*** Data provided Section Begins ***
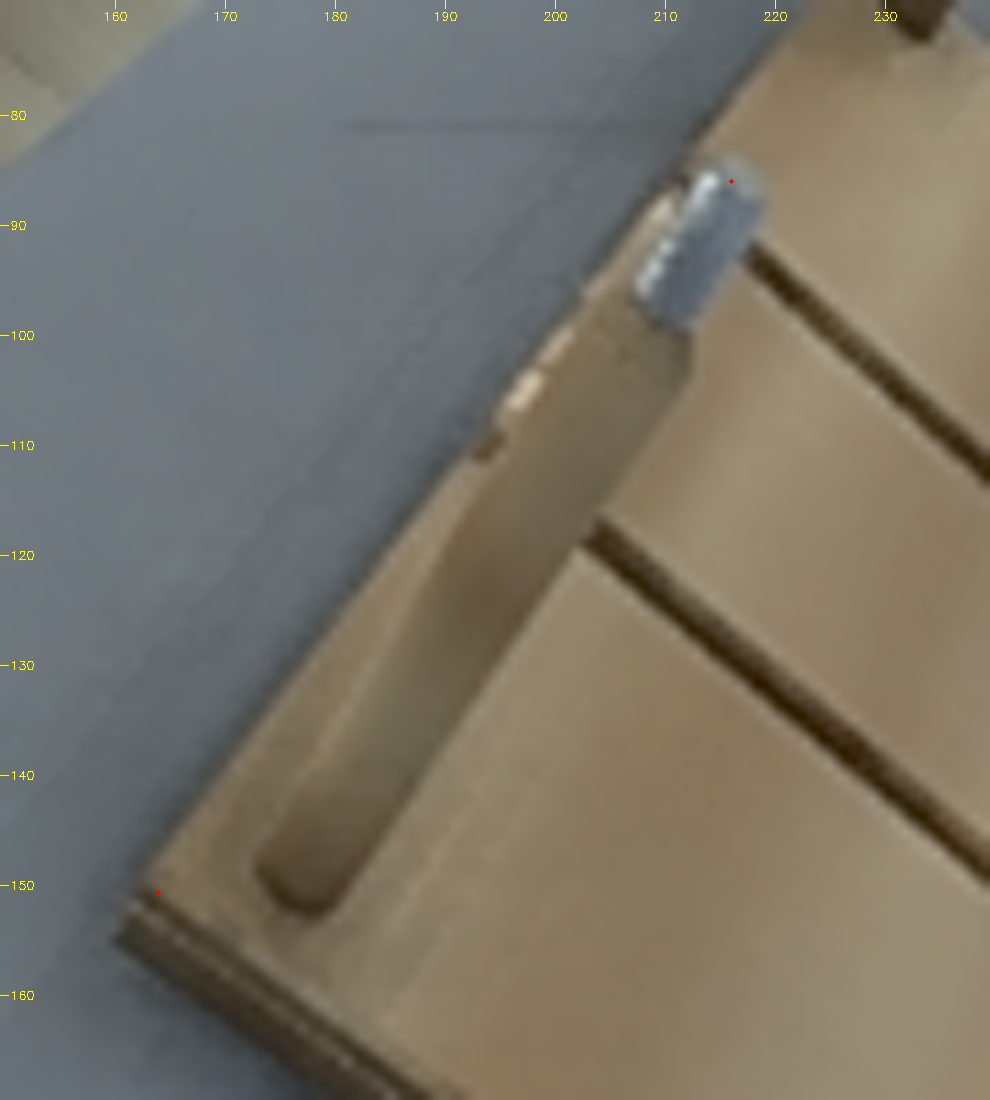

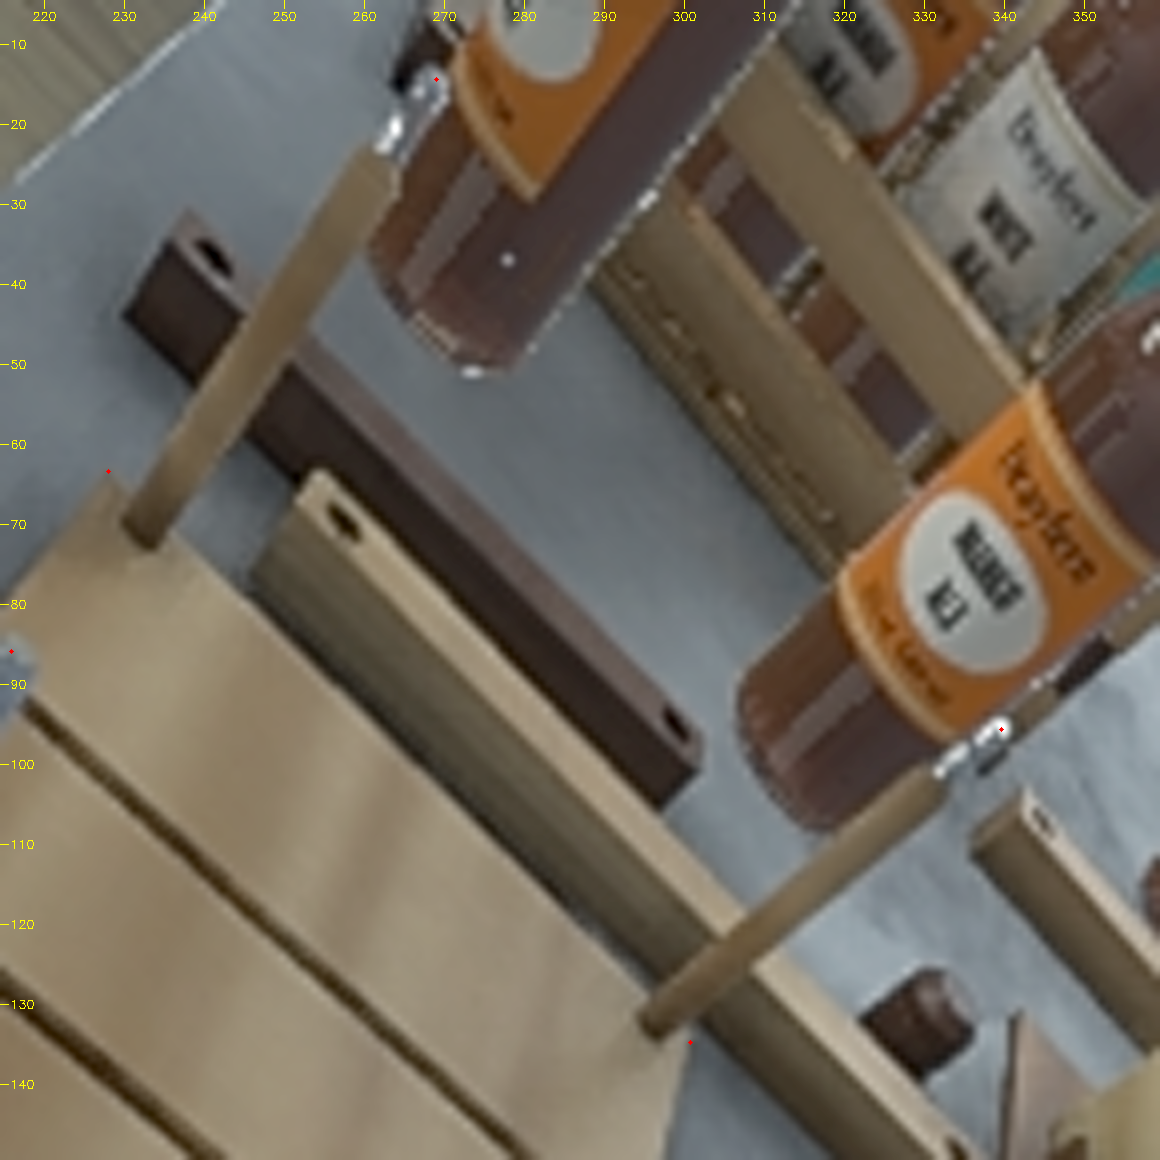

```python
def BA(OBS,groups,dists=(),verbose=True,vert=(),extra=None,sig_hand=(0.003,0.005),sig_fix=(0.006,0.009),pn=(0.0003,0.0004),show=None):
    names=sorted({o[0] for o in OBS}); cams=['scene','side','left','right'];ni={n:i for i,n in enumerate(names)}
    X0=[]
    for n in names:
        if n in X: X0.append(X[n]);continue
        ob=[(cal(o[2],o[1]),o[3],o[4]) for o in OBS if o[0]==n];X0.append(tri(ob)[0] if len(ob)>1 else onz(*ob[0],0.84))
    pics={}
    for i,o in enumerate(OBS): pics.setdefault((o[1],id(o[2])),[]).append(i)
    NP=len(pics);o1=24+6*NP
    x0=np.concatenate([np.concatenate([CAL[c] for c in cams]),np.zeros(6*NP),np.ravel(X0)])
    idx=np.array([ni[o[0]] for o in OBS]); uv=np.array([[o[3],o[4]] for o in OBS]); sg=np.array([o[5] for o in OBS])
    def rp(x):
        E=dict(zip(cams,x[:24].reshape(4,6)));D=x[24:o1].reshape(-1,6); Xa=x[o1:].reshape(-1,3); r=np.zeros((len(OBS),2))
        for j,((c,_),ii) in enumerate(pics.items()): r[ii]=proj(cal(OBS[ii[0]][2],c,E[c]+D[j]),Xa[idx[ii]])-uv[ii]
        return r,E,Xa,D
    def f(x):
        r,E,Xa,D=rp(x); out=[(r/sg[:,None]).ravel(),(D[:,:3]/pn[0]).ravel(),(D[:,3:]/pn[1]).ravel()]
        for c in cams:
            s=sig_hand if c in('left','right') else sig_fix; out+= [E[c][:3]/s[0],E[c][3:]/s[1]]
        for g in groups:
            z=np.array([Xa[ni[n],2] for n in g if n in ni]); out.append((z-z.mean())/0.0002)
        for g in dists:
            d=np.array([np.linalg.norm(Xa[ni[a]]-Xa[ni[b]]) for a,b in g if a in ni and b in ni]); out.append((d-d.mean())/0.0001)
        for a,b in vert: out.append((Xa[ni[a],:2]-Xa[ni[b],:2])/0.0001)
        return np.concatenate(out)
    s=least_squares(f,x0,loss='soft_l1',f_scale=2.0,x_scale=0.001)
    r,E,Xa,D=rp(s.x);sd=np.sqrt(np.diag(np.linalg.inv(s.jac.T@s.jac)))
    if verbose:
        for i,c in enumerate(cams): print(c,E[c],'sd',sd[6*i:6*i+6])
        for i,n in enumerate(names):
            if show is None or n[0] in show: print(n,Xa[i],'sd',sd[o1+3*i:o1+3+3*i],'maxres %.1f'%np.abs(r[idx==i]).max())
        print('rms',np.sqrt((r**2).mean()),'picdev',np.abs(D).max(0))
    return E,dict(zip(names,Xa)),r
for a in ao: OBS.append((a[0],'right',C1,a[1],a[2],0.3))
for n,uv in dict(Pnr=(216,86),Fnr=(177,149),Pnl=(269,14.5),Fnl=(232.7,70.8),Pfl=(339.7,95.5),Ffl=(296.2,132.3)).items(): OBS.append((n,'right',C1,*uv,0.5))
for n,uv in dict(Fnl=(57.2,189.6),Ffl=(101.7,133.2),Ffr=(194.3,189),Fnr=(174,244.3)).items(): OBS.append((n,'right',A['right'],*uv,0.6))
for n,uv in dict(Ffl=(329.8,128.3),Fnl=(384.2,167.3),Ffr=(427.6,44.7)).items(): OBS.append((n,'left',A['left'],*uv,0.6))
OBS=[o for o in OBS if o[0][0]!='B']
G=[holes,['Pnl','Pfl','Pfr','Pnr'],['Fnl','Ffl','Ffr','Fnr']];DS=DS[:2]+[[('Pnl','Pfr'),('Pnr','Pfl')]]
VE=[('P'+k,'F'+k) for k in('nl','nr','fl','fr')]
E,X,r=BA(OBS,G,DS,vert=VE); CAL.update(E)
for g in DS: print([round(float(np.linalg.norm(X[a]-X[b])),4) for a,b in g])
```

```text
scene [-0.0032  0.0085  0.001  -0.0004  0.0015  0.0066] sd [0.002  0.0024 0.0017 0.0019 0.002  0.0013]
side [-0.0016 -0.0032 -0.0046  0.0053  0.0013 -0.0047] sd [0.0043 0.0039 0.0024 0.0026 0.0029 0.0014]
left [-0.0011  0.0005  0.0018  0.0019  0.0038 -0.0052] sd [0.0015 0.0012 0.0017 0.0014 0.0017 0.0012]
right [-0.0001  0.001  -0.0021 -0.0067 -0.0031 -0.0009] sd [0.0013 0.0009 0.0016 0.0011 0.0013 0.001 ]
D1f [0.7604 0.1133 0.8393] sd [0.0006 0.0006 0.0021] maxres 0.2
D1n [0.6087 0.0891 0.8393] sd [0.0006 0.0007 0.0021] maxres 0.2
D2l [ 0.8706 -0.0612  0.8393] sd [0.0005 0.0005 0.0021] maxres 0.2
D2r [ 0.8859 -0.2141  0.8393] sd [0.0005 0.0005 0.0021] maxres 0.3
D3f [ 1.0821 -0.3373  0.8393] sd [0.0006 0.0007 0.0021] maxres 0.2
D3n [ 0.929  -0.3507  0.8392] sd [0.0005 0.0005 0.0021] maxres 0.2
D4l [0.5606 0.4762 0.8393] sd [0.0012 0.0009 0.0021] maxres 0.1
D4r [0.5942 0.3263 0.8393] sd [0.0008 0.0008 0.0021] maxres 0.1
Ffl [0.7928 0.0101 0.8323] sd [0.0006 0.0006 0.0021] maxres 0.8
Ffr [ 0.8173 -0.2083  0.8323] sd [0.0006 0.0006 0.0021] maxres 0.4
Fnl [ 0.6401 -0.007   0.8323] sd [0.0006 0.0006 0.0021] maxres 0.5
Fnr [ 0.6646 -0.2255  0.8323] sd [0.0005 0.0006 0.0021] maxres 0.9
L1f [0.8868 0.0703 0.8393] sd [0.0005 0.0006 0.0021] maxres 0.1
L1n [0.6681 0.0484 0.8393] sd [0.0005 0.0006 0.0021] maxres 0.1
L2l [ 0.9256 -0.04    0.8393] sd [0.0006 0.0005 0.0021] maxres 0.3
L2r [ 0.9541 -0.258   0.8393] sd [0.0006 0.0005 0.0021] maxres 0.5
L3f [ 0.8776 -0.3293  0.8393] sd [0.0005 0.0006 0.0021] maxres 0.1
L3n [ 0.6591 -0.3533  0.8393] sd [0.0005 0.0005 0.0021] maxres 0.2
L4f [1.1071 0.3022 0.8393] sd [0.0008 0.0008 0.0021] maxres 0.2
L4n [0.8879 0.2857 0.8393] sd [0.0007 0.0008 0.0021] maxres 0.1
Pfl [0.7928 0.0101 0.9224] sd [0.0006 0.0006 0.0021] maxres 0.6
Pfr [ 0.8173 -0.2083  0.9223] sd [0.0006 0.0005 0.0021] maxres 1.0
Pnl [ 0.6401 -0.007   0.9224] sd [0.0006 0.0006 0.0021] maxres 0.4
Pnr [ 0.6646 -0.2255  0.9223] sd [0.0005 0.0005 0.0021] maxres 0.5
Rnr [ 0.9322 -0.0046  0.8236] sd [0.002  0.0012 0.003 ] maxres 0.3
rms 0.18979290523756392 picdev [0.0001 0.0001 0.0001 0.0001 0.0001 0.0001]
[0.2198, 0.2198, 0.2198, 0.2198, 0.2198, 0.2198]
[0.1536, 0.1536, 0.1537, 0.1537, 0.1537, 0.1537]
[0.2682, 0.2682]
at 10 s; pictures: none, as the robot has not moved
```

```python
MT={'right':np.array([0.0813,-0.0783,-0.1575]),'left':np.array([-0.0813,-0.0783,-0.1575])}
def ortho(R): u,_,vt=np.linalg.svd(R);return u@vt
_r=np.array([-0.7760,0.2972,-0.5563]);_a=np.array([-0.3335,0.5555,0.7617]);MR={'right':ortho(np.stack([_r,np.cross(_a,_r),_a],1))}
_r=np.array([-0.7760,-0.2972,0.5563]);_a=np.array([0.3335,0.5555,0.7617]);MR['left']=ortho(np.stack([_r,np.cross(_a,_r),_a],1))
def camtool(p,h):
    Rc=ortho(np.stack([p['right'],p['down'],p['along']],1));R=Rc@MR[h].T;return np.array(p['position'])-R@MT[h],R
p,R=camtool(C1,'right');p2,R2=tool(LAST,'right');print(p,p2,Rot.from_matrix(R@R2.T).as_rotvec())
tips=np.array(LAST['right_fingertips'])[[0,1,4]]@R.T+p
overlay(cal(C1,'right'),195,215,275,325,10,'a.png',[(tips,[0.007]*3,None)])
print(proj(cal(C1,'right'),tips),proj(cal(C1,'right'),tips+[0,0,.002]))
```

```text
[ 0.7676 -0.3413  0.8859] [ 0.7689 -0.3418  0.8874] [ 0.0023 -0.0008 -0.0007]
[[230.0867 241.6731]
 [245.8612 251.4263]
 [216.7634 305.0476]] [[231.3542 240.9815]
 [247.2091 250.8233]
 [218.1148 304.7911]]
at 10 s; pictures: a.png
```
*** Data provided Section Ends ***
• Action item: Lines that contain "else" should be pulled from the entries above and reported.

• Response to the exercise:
        ob=[(cal(o[2],o[1]),o[3],o[4]) for o in OBS if o[0]==n];X0.append(tri(ob)[0] if len(ob)>1 else onz(*ob[0],0.84))
            s=sig_hand if c in('left','right') else sig_fix; out+= [E[c][:3]/s[0],E[c][3:]/s[1]]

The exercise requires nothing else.